Your best option is to get a decent MSI builder to do the job with - i'm talking about InstallShield etc (there are a couple, so do look around). While these invariably cost, they can save you a huge amount of time/money/pain further down the track. Having said that, the pain is not totally eliminated, just reduced :)
Anything tricky you need to do can be done as a custom task within the msi - and you can even do this with the setup builder that comes with Visual Studio (if you are using VS).

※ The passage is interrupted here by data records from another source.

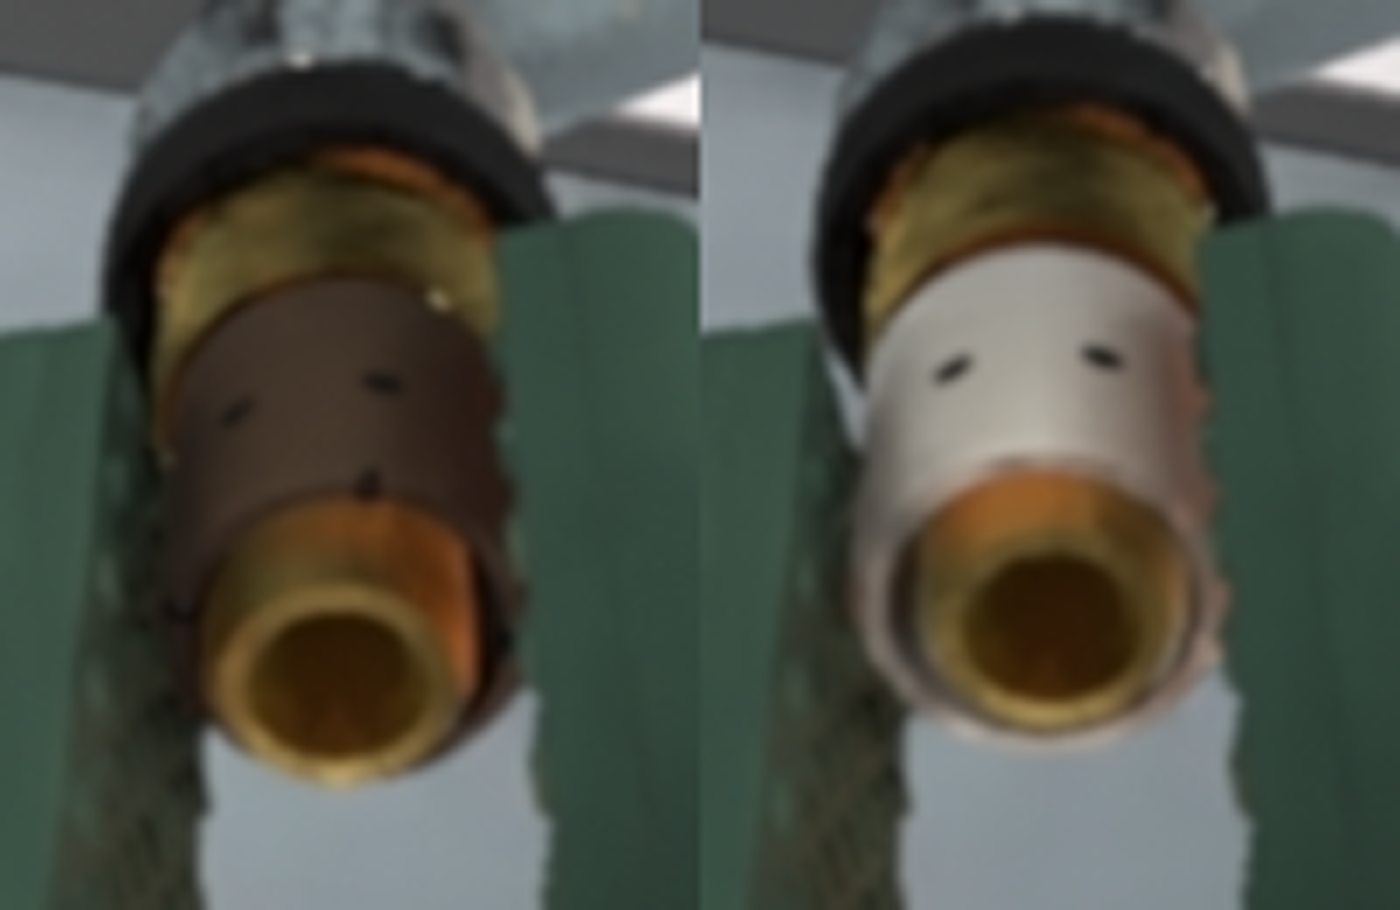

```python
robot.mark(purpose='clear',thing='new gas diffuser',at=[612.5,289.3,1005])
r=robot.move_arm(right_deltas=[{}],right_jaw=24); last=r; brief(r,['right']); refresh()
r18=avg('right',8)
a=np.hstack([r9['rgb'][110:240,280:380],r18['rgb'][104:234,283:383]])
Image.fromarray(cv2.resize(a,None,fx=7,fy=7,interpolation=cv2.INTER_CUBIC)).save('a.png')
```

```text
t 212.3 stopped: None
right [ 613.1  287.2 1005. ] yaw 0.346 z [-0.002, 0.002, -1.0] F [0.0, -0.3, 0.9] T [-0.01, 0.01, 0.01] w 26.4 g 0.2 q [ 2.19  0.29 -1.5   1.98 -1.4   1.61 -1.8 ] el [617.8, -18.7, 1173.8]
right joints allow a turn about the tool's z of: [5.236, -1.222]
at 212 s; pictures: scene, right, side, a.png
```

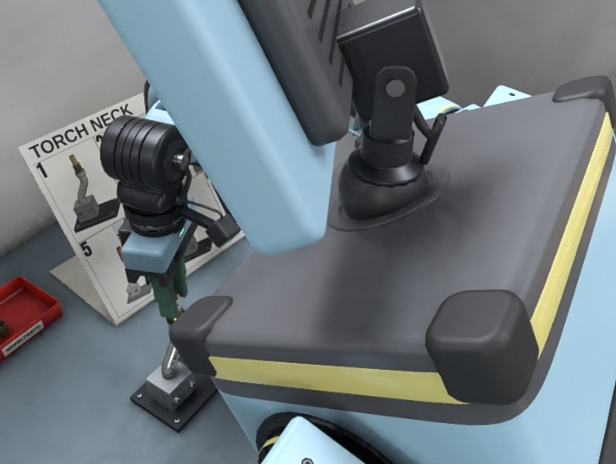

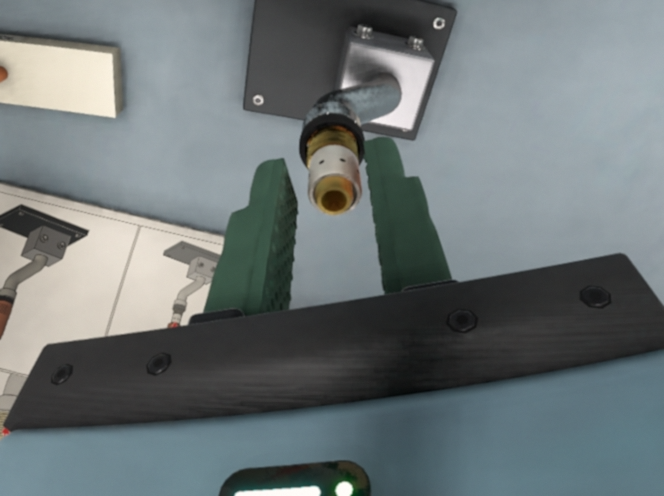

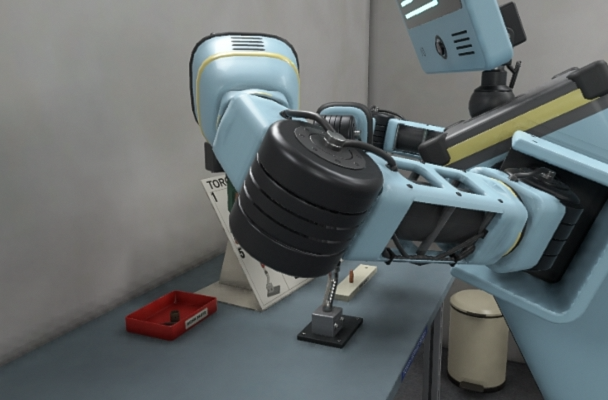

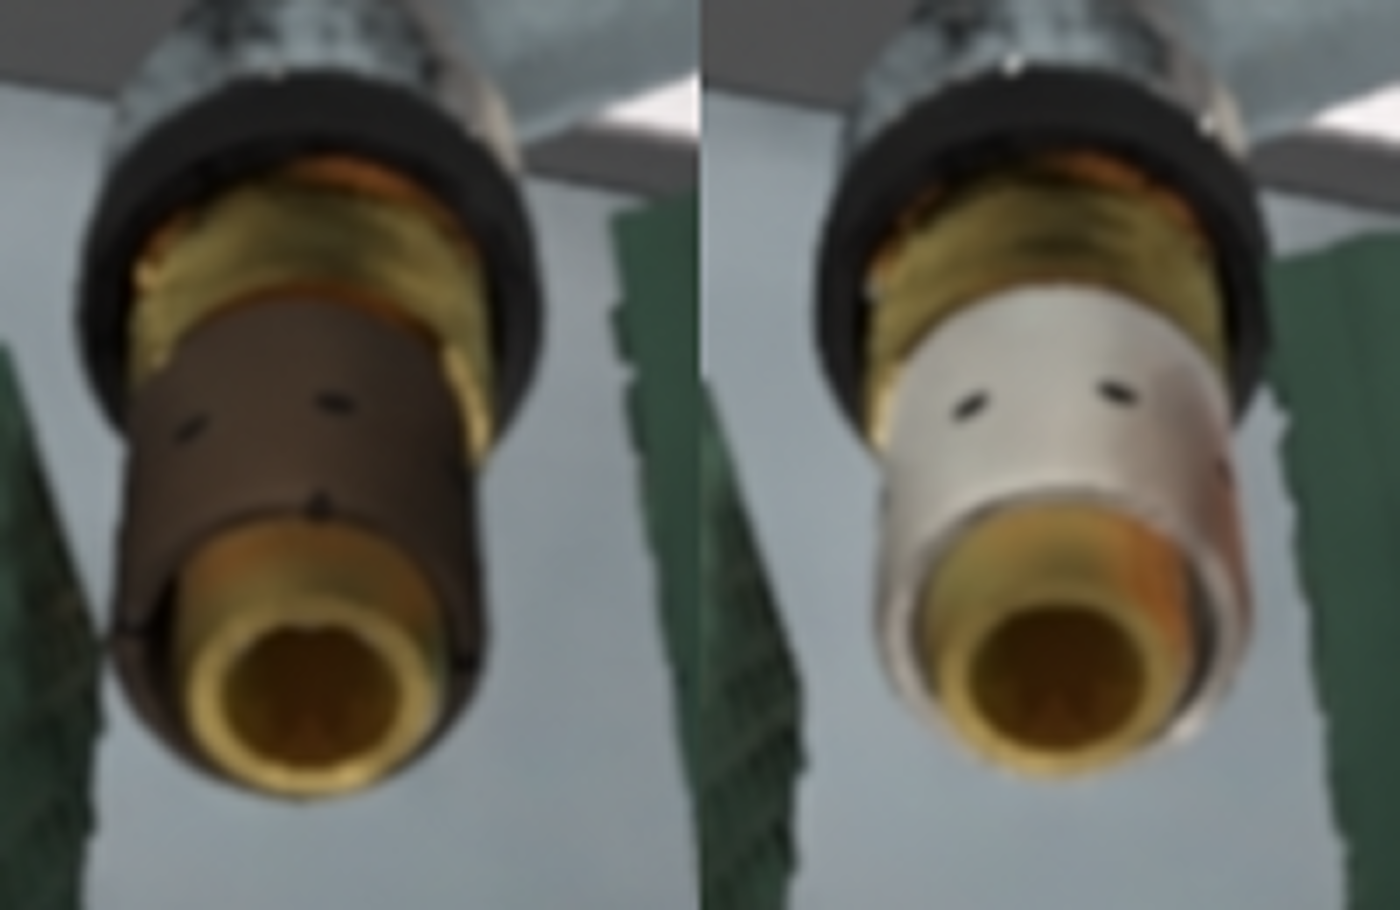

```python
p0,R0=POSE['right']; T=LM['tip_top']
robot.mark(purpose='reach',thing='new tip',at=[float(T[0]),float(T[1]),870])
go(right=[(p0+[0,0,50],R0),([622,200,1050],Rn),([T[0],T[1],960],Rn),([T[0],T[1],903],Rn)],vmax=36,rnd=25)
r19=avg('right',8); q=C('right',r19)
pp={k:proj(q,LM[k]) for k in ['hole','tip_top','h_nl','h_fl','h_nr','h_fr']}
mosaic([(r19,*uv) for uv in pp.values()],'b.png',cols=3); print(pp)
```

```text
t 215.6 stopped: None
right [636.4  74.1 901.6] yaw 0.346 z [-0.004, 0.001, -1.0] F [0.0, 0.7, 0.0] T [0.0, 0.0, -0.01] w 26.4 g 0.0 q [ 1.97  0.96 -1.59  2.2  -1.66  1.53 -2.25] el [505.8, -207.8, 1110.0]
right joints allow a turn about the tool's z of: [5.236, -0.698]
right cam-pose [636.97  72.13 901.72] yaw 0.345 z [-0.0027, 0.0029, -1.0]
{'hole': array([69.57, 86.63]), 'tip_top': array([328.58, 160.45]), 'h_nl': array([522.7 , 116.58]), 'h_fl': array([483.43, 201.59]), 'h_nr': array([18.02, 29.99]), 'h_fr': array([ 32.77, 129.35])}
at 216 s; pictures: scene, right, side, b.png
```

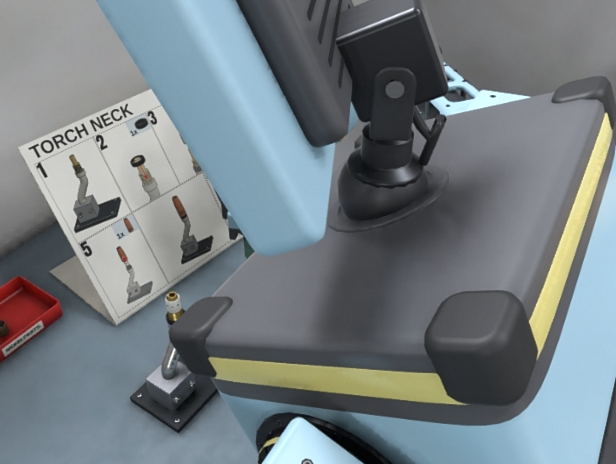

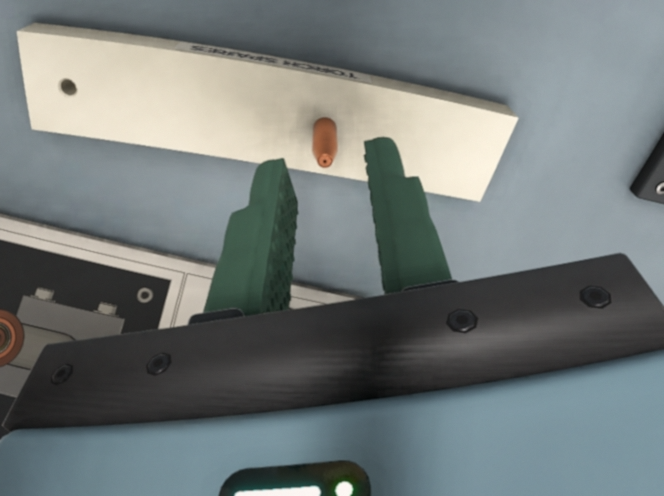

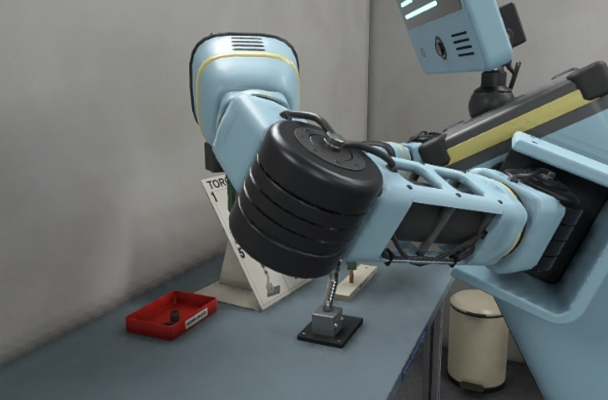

I have a suggestion for your config files - include all four in the msi, and then have a public property which can be set from the command line. You can then modify that public property to install the appropriate config file (and have the default value of that property set so that the release config gets installed). That way, your customers just use the msi and get the correct config file, but your test team can get their config file by changing the value of the public property; the command line they would use to do the install is this:
msiexec /i "MyInstaller.msi" CONFIG=test
You can do install scripts quite easily, but as already mentioned you also need to script the uninstall. Using install scripts precludes you from getting Windows certification for your product should you look at getting that done. But that doesn't mean you shouldn't use install scripts, they may be the perfect fit for your needs. Alternatively you may look at using a combined script/msi approach by having your scripts run as custom actions from within the msi.